PETALING JAYA: IHH Healthcare Bhd ’s revenue growth will likely outpace its capacity growth this year, amid high demand from foreign patients across its operations in Malaysia, Turkiye and Europe.
The healthcare services provider, which is expected to add 570 beds in Malaysia, India and Hong Kong in 2024, is expected to register a revenue growth of 13.5% year-on-year in 2024, according to CGS International (CGSI) Research.
“In its latest analyst briefing held on March 1, the management said it is targeting to add about 570 beds across Malaysia, India and Hong Kong in 2024, suggesting that capacity expansion should only pick up from 2025,” the brokerage said.
It noted that IHH’s management had previously indicated that the group was looking to add 4,000 beds organically to increase its total bed capacity by more than 30% from around 12,300 as of end-2023.
“Nevertheless, our revenue growth forecast of 13.5% year-on-year in 2024 outpaces IHH’s estimated capacity expansion of around 4.6% due to higher revenue intensity assumptions amid an increase in contribution from foreign patients across Malaysia, Turkiye and Europe, as well as an increase in ambulatory care centres in Singapore and Hong Kong.
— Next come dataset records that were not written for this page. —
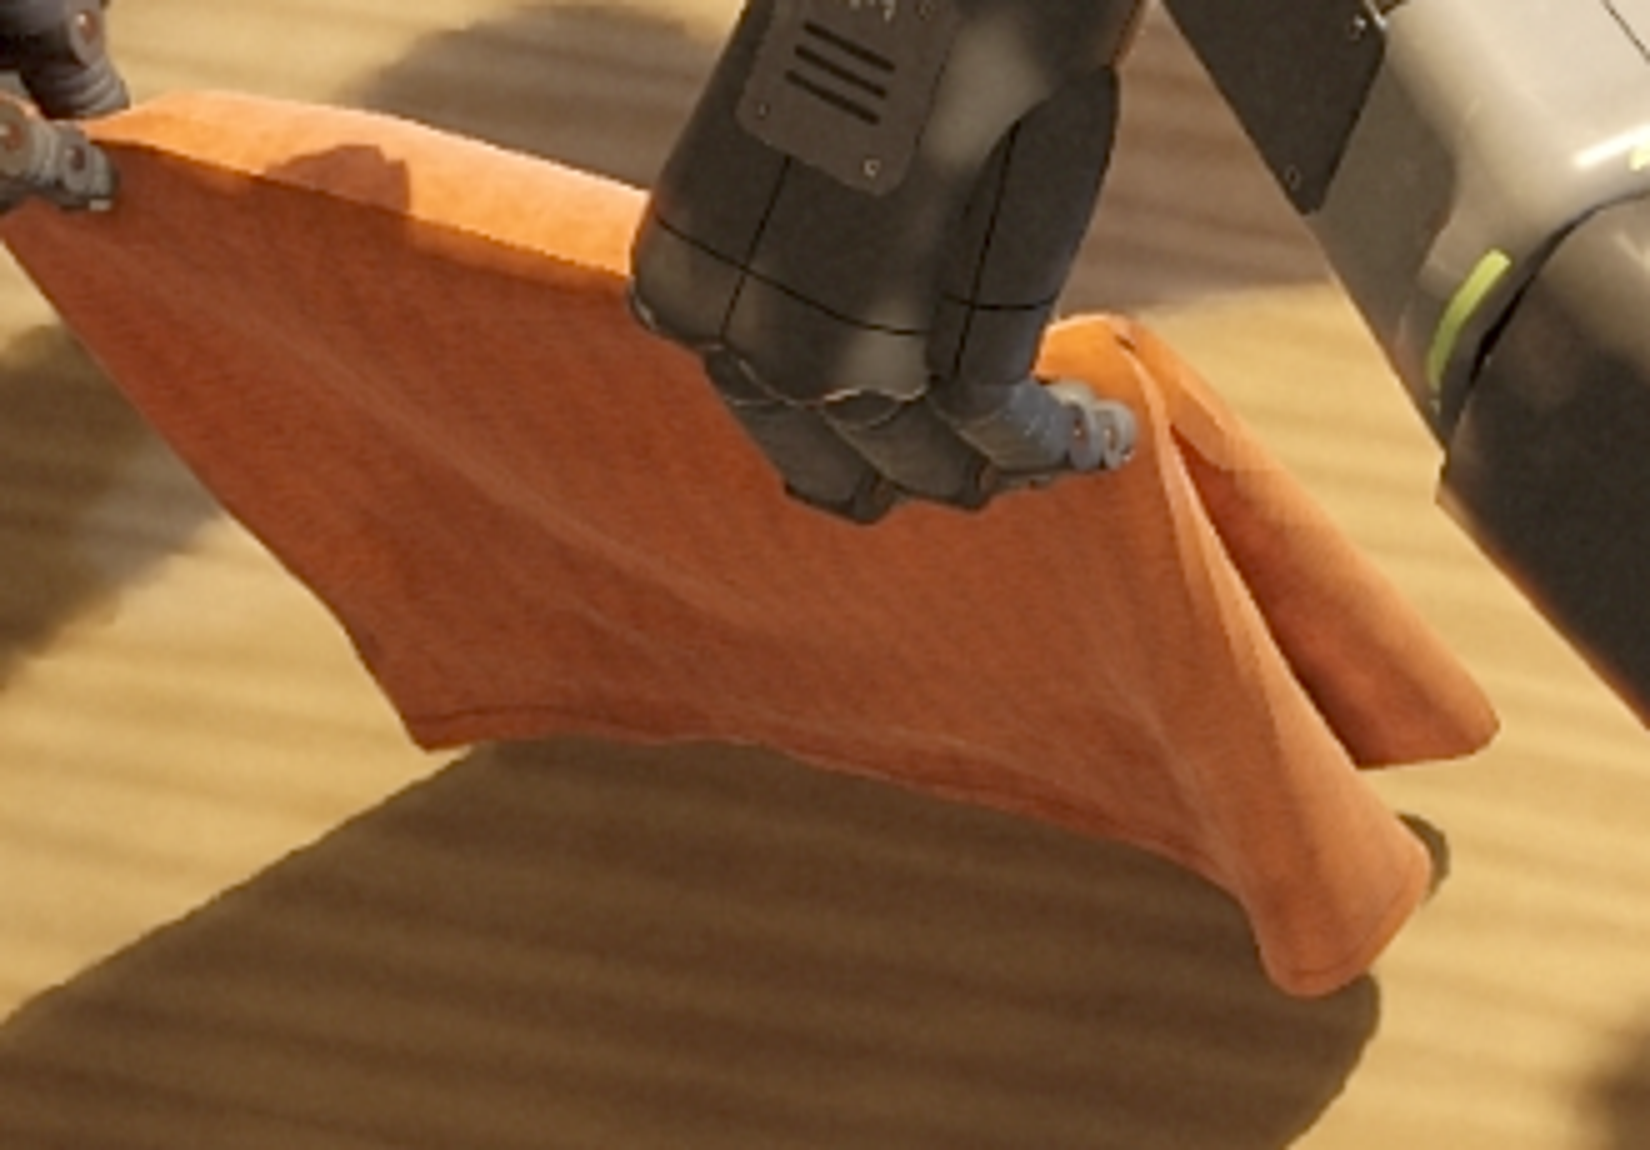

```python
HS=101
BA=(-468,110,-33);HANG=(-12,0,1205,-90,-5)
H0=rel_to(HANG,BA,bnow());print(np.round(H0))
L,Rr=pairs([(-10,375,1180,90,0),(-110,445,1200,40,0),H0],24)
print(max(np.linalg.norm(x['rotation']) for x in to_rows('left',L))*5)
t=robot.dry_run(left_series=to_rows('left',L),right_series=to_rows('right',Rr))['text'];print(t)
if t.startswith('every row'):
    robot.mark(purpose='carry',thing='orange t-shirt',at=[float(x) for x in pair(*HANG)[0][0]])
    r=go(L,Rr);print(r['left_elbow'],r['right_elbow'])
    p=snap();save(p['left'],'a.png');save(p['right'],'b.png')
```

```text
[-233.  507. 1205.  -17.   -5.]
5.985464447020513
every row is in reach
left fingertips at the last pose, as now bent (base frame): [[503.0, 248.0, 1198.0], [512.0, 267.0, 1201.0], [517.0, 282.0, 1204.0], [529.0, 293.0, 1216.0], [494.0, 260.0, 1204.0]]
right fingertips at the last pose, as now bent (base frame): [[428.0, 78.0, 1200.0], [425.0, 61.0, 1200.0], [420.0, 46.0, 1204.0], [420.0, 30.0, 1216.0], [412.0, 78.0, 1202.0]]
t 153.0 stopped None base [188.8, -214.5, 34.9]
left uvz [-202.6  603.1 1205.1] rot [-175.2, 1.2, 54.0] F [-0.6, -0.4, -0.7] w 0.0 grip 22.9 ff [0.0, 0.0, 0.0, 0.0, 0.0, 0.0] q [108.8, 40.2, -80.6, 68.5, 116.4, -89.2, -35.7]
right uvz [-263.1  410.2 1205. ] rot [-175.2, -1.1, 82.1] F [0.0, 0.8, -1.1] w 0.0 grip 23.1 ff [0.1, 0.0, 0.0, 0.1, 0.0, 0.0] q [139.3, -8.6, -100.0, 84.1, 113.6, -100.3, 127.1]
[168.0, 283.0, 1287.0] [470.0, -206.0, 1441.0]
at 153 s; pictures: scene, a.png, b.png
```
“This will allow IHH to better utilise its bed capacity across hospitals by decanting lower revenue-intensive activities into these facilities,” it added.
CGSI Research raised its target price for IHH to RM7.88 from RM7.70 previously and reiterated its “add” recommendation on the counter. It said it liked IHH for the different levers of growth available to the company across its operating regions.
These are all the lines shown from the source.